RIYADH: ARAB NEWS
Published — Saturday 21 September 2013
Last update 21 September 2013 6:04 am
In its latest updated equity research report on the Saudi cement sector, NCB Capital, the GCC’s major wealth manager and the Kingdom’s largest asset manager, believes that the demand outlook for the sector remains strong, but expects that importing clinker will only be a short term solution and will compress margins due to insufficient subsidies.
“In the long term, the ability of the local firms to meet demand remains unclear due to the uncertainty over fuel supply to planned expansions,” stated Abdulelah Babgi, equity research analyst at NCB Capital. “We remain neutral on the sector due to capacity constraints and concerns over margins compressing. Our top picks are Yanbu and Southern Cement.”

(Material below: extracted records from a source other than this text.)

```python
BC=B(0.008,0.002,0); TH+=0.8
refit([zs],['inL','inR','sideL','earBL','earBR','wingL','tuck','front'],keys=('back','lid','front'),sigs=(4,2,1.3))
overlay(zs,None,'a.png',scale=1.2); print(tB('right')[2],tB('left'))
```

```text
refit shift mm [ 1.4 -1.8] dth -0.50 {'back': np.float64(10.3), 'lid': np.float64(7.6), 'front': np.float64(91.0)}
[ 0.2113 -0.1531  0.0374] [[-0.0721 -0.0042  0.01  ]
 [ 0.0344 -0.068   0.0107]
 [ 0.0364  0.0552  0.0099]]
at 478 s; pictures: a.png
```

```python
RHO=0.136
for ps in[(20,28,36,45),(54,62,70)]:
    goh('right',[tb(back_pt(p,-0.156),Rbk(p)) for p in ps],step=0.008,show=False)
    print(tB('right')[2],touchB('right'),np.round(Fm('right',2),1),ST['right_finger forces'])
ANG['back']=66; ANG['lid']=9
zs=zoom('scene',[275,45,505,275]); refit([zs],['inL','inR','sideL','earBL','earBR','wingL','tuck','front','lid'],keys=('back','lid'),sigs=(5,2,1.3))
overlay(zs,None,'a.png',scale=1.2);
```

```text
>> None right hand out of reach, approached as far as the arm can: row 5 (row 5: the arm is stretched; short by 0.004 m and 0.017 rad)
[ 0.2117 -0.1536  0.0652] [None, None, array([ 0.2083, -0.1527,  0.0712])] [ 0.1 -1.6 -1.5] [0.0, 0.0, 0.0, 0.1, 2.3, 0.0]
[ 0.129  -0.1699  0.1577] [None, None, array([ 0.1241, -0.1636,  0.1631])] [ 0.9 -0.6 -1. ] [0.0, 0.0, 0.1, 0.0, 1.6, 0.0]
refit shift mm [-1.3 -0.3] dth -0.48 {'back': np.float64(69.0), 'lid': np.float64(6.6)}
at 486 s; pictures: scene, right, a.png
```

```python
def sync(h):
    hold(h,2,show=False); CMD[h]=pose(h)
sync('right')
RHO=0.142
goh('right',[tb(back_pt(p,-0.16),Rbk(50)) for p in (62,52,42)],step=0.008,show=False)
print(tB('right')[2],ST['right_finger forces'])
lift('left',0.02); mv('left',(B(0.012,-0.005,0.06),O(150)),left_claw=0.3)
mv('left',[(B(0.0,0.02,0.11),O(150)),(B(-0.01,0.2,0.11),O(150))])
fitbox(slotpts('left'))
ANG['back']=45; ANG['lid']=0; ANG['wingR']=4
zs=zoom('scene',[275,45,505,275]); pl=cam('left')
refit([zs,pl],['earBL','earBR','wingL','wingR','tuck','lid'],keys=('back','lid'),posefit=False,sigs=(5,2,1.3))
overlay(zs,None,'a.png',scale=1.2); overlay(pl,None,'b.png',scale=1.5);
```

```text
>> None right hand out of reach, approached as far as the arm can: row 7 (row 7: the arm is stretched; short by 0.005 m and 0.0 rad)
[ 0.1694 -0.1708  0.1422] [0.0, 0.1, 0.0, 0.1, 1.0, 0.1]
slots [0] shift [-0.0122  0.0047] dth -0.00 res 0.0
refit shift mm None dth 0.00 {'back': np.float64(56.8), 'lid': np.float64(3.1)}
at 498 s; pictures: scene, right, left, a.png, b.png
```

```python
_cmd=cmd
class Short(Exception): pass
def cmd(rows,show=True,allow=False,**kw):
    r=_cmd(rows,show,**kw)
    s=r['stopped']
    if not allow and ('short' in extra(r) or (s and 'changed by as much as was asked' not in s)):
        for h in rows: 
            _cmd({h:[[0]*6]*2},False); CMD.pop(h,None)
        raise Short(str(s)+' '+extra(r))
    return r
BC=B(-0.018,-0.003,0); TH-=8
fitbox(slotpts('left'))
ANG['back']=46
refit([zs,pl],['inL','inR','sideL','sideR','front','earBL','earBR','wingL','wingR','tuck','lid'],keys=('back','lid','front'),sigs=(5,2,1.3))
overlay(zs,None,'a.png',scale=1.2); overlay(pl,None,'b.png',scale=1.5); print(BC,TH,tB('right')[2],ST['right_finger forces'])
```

Babgi added: “We maintain our neutral rating on the Saudi cement stocks under our coverage, despite improvements in the outlook of some of the companies. We expect cement sales to grow by 8.2 percent YoY in 2013 to reach 56 million tons and continue to grow at a CAGR of 6.3 percent until 2015. Since our last update, we have increased our 2013 estimates for most of the companies (excluding Eastern and Saudi Cement) by an average of 2.8 percent due to the better than expected H1 2013 results. This has led to an average increase of 3 percent in our price targets with the increase for Yanbu Cement the highest at 6 percent.”
NCB Capital’s main short-term concerns for the sector are the expected compression of margins due to imports, as well as the uncertainty of fuel supply to planned expansions. “Imports could lead to margin pressure due to insufficient government subsidies,” added Babgi. “On average, we have reduced our 2014 net margins by 63 bps due to the expected margin pressure as a result of cement imports.”
“Although we are neutral on all cement stocks under coverage, on a relative basis, Yanbu and Southern Cement are our top picks,” stated Babgi. “For Yanbu Cement, we believe the high inventory level (135 percent above the sector’s average) positions it well to meet the demand needs in the Western Region. As for Southern Cement, we believe the increasing construction activity in the south, the ability to sell in the west and the potential for increased capacity are its key positives.”
NCB Capital believes overall earnings growth potential for most companies remains limited due to high utilization rates and restrictions on prices. Companies with high inventory levels are better positioned to benefit from the increase in demand. However, for the whole sector, NCB Capital believes only multiple expansion could provide additional upside. The sector currently trades at 14.3x 2013 P/E compared to 12.6x at the beginning of the year. Dividends remain the sector’s key strength with an average yield of 5.5 percent.
“We continue to expect a strong demand outlook for cement in Saudi Arabia in the coming few years. This is mainly due to the ongoing and new mega projects announced by the government, coupled with an increase in private sector activity,” said Babgi.
“Recently the Ministry of Interior awarded three contracts worth a total of SR10.4 billion for the construction of security compounds and other facilities around the Kingdom. These three contracts are expected to be completed by 2016.
Moreover, the Ministry of Finance awarded a contract worth SR13 billion to Saudi Binladen Group for the construction of Abraj Kudai, a mixed-use real estate development in Makkah.
Other mega projects that are expected to consume cement for the coming years include the metro projects in the Central and Western regions, the expansion of Riyadh and Jeddah airports and the expansion of the two holy mosques. Additionally, the need for more than 2 million housing units is expected to support demand over the longer term,” noted Babgi.